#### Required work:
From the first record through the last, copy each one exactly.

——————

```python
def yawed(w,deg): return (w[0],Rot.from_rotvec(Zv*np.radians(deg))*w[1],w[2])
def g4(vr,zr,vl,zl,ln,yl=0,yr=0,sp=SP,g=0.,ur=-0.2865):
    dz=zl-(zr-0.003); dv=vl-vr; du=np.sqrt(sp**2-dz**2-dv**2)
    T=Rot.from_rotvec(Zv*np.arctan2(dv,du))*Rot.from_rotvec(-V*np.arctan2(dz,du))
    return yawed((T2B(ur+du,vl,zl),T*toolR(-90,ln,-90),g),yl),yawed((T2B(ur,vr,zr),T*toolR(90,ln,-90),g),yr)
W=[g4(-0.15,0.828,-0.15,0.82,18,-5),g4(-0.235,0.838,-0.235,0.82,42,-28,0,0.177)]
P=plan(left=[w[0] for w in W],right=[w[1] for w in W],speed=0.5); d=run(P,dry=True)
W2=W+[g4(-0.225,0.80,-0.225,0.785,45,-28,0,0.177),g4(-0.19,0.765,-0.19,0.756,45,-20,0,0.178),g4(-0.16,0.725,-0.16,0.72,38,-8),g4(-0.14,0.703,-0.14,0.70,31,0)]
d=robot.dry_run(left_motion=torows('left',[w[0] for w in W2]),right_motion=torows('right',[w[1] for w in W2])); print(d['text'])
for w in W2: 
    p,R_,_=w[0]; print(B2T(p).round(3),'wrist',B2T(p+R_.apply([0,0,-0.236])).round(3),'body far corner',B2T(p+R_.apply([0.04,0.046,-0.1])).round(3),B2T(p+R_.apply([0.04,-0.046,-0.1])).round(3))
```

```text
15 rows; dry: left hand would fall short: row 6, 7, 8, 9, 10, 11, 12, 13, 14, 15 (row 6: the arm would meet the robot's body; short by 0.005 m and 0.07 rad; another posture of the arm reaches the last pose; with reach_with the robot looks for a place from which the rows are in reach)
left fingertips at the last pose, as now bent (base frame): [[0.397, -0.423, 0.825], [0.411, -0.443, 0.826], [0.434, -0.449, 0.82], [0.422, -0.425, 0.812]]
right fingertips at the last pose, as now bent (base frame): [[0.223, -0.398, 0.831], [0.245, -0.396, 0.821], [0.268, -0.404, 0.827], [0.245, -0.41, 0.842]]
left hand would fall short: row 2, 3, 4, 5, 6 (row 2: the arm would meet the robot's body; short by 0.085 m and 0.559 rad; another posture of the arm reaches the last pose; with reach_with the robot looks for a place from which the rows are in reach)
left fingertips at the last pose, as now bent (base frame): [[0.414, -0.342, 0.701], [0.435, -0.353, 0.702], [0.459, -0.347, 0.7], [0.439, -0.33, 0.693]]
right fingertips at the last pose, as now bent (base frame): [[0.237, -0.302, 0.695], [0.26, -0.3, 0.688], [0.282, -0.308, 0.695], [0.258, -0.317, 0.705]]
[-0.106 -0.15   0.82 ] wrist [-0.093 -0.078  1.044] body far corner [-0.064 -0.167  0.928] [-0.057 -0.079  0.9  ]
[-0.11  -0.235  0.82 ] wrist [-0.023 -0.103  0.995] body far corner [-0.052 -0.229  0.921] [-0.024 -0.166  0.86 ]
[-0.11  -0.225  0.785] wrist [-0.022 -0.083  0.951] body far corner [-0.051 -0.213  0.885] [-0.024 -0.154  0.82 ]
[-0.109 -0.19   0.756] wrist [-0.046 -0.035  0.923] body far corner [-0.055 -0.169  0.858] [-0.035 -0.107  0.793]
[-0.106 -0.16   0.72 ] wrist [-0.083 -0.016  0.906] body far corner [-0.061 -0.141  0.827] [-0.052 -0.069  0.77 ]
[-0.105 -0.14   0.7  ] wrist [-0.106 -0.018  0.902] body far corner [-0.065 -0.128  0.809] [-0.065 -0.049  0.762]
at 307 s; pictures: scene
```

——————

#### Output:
```python
def yawed(w,deg): return (w[0],Rot.from_rotvec(Zv*np.radians(deg))*w[1],w[2])
def g4(vr,zr,vl,zl,ln,yl=0,yr=0,sp=SP,g=0.,ur=-0.2865):
    dz=zl-(zr-0.003); dv=vl-vr; du=np.sqrt(sp**2-dz**2-dv**2)
    T=Rot.from_rotvec(Zv*np.arctan2(dv,du))*Rot.from_rotvec(-V*np.arctan2(dz,du))
    return yawed((T2B(ur+du,vl,zl),T*toolR(-90,ln,-90),g),yl),yawed((T2B(ur,vr,zr),T*toolR(90,ln,-90),g),yr)
W=[g4(-0.15,0.828,-0.15,0.82,18,-5),g4(-0.235,0.838,-0.235,0.82,42,-28,0,0.177)]
P=plan(left=[w[0] for w in W],right=[w[1] for w in W],speed=0.5); d=run(P,dry=True)
W2=W+[g4(-0.225,0.80,-0.225,0.785,45,-28,0,0.177),g4(-0.19,0.765,-0.19,0.756,45,-20,0,0.178),g4(-0.16,0.725,-0.16,0.72,38,-8),g4(-0.14,0.703,-0.14,0.70,31,0)]
d=robot.dry_run(left_motion=torows('left',[w[0] for w in W2]),right_motion=torows('right',[w[1] for w in W2])); print(d['text'])
for w in W2: 
    p,R_,_=w[0]; print(B2T(p).round(3),'wrist',B2T(p+R_.apply([0,0,-0.236])).round(3),'body far corner',B2T(p+R_.apply([0.04,0.046,-0.1])).round(3),B2T(p+R_.apply([0.04,-0.046,-0.1])).round(3))
```

```text
15 rows; dry: left hand would fall short: row 6, 7, 8, 9, 10, 11, 12, 13, 14, 15 (row 6: the arm would meet the robot's body; short by 0.005 m and 0.07 rad; another posture of the arm reaches the last pose; with reach_with the robot looks for a place from which the rows are in reach)
left fingertips at the last pose, as now bent (base frame): [[0.397, -0.423, 0.825], [0.411, -0.443, 0.826], [0.434, -0.449, 0.82], [0.422, -0.425, 0.812]]
right fingertips at the last pose, as now bent (base frame): [[0.223, -0.398, 0.831], [0.245, -0.396, 0.821], [0.268, -0.404, 0.827], [0.245, -0.41, 0.842]]
left hand would fall short: row 2, 3, 4, 5, 6 (row 2: the arm would meet the robot's body; short by 0.085 m and 0.559 rad; another posture of the arm reaches the last pose; with reach_with the robot looks for a place from which the rows are in reach)
left fingertips at the last pose, as now bent (base frame): [[0.414, -0.342, 0.701], [0.435, -0.353, 0.702], [0.459, -0.347, 0.7], [0.439, -0.33, 0.693]]
right fingertips at the last pose, as now bent (base frame): [[0.237, -0.302, 0.695], [0.26, -0.3, 0.688], [0.282, -0.308, 0.695], [0.258, -0.317, 0.705]]
[-0.106 -0.15   0.82 ] wrist [-0.093 -0.078  1.044] body far corner [-0.064 -0.167  0.928] [-0.057 -0.079  0.9  ]
[-0.11  -0.235  0.82 ] wrist [-0.023 -0.103  0.995] body far corner [-0.052 -0.229  0.921] [-0.024 -0.166  0.86 ]
[-0.11  -0.225  0.785] wrist [-0.022 -0.083  0.951] body far corner [-0.051 -0.213  0.885] [-0.024 -0.154  0.82 ]
[-0.109 -0.19   0.756] wrist [-0.046 -0.035  0.923] body far corner [-0.055 -0.169  0.858] [-0.035 -0.107  0.793]
[-0.106 -0.16   0.72 ] wrist [-0.083 -0.016  0.906] body far corner [-0.061 -0.141  0.827] [-0.052 -0.069  0.77 ]
[-0.105 -0.14   0.7  ] wrist [-0.106 -0.018  0.902] body far corner [-0.065 -0.128  0.809] [-0.065 -0.049  0.762]
at 307 s; pictures: scene
```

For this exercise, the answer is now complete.